Friday, May 1, 2015

Varoufakis: "A new deal for Greece"


Photo of Yanis VaroufakisYanis Varoufakis wrote an interesting post on his blog, "A new deal for Greece", in which he stresses the need for "agreement on a new development model for Greece".

I think Varoufakis and the new Greek government are right in stressing the need for a wider agenda than the one usually discussed in debt negotiations.

"It requires overcoming two hurdles," says Varoufakis after a brief introduction in which he mentions the agreement reached so far between Greece and its creditors - "We and our partners already agree on much."

"First, we must concur on how to approach Greece’s fiscal consolidation. Second, we need a comprehensive, commonly agreed reform agenda that will underpin that consolidation path and inspire the confidence of Greek society.
Beginning with fiscal consolidation, the issue at hand concerns the method. The “troika” institutions (the European Commission, the European Central Bank, and the International Monetary Fund) have, over the years, relied on a process of backward induction: They set a date (say, the year 2020) and a target for the ratio of nominal debt to national income (say, 120%) that must be achieved before money markets are deemed ready to lend to Greece at reasonable rates. Then, under arbitrary assumptions regarding growth rates, inflation, privatization receipts, and so forth, they compute what primary surpluses are necessary in every year, working backward to the present.
The result of this method, in our government’s opinion, is an “austerity trap.” When fiscal consolidation turns on a predetermined debt ratio to be achieved at a predetermined point in the future, the primary surpluses needed to hit those targets are such that the effect on the private sector undermines the assumed growth rates and thus derails the planned fiscal path. Indeed, this is precisely why previous fiscal-consolidation plans for Greece missed their targets so spectacularly.
Our government’s position is that backward induction should be ditched. Instead, we should map out a forward-looking plan based on reasonable assumptions about the primary surpluses consistent with the rates of output growth, net investment, and export expansion that can stabilize Greece’s economy and debt ratio. If this means that the debt-to-GDP ratio will be higher than 120% in 2020, we devise smart ways to rationalize, re-profile, or restructure the debt – keeping in mind the aim of maximizing the effective present value that will be returned to Greece’s creditors.
Besides convincing the troika that our debt sustainability analysis should avoid the austerity trap, we must overcome the second hurdle: the “reform trap.” ...

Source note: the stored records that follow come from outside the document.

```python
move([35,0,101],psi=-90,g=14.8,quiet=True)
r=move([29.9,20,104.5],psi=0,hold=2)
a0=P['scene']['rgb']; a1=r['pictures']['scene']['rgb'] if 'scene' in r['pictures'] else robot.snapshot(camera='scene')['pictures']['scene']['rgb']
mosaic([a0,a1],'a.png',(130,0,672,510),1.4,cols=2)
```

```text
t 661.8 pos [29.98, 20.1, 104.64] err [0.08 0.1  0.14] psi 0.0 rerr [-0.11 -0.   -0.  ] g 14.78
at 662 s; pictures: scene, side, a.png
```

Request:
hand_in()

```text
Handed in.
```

I also copy the last two, interesting paragraphs:

"The current disagreements with our partners are not unbridgeable. Our government is eager to rationalize the pension system (for example, by limiting early retirement), proceed with partial privatization of public assets, address the non-performing loans that are clogging the economy’s credit circuits, create a fully independent tax commission, and boost entrepreneurship. The differences that remain concern how we understand the relationships between the various reforms and the macro environment.
None of this means that common ground cannot be achieved immediately. The Greek government wants a fiscal-consolidation path that makes sense, and we want reforms that all sides believe are important. Our task is to convince our partners that our undertakings are strategic, rather than tactical, and that our logic is sound. Their task is to let go of an approach that has failed."